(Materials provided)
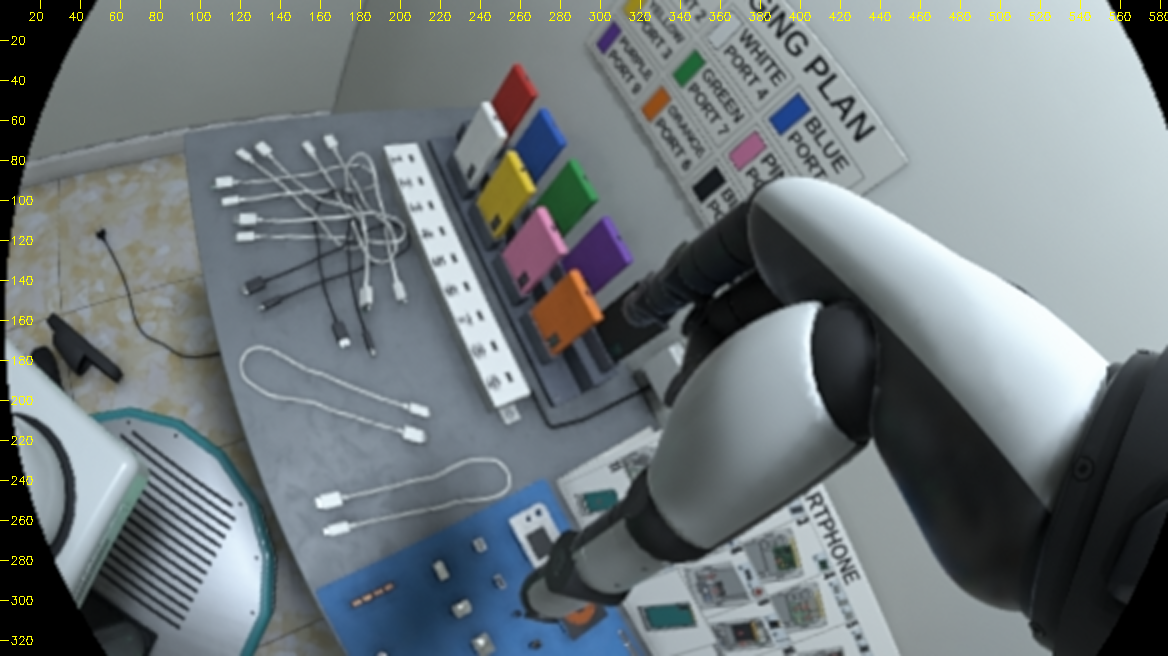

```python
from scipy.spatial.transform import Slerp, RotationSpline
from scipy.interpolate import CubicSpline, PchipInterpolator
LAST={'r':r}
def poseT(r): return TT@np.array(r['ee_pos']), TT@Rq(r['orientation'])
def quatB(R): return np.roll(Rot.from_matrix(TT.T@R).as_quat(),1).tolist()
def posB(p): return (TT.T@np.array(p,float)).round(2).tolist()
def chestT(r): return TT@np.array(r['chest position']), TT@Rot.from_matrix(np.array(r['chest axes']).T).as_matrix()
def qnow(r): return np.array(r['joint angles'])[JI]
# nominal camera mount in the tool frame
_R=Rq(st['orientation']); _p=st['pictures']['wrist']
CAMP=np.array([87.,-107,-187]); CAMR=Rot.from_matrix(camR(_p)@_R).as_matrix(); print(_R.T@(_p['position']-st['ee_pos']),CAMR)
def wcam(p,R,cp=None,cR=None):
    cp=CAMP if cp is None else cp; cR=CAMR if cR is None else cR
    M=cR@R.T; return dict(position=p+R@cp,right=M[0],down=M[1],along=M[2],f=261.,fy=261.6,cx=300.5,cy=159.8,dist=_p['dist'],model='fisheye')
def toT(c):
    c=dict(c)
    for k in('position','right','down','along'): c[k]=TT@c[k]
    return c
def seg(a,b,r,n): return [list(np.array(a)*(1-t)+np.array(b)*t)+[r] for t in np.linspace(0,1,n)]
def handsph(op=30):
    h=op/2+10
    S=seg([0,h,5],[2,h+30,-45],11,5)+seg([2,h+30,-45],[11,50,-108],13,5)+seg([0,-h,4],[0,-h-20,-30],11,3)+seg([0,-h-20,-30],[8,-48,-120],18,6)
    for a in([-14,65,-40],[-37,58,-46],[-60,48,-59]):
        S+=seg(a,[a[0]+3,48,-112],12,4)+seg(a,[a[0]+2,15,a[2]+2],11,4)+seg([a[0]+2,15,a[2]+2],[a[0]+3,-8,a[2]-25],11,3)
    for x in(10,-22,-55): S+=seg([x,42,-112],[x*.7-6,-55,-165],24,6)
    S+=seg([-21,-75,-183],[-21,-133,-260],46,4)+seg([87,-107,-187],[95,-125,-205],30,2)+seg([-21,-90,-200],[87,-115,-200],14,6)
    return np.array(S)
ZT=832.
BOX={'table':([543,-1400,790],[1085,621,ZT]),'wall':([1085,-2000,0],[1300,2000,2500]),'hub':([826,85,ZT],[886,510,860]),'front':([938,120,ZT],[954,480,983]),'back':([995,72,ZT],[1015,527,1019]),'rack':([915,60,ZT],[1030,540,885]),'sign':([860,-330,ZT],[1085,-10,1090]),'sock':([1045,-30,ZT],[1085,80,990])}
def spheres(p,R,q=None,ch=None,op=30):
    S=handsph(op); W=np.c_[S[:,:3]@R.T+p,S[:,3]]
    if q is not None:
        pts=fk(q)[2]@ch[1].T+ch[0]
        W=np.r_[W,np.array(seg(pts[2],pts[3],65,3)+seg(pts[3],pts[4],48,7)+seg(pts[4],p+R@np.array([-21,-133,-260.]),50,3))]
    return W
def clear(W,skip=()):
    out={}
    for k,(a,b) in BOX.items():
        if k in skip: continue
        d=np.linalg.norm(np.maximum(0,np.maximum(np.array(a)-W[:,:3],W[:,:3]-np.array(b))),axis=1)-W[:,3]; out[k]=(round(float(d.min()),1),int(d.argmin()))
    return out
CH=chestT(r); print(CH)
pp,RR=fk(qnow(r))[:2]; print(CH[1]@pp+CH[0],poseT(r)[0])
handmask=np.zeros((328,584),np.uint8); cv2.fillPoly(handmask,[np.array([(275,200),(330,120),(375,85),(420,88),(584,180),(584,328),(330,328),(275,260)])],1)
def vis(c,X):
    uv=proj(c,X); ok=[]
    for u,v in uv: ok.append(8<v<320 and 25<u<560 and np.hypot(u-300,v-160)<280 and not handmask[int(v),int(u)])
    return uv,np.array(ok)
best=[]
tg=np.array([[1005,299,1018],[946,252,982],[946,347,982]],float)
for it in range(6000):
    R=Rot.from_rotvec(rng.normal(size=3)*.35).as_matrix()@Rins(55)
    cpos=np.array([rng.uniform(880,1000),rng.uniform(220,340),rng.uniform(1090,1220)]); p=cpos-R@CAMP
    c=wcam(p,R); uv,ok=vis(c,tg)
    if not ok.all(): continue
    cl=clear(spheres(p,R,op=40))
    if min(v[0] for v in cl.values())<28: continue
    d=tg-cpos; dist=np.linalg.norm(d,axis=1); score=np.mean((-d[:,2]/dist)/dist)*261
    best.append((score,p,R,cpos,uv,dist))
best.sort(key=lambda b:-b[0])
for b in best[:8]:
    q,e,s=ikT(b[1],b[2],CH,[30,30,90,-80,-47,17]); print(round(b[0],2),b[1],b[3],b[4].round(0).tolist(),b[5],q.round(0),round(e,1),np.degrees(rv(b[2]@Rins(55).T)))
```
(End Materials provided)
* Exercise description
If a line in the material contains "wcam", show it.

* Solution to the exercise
def wcam(p,R,cp=None,cR=None):
    c=wcam(p,R); uv,ok=vis(c,tg)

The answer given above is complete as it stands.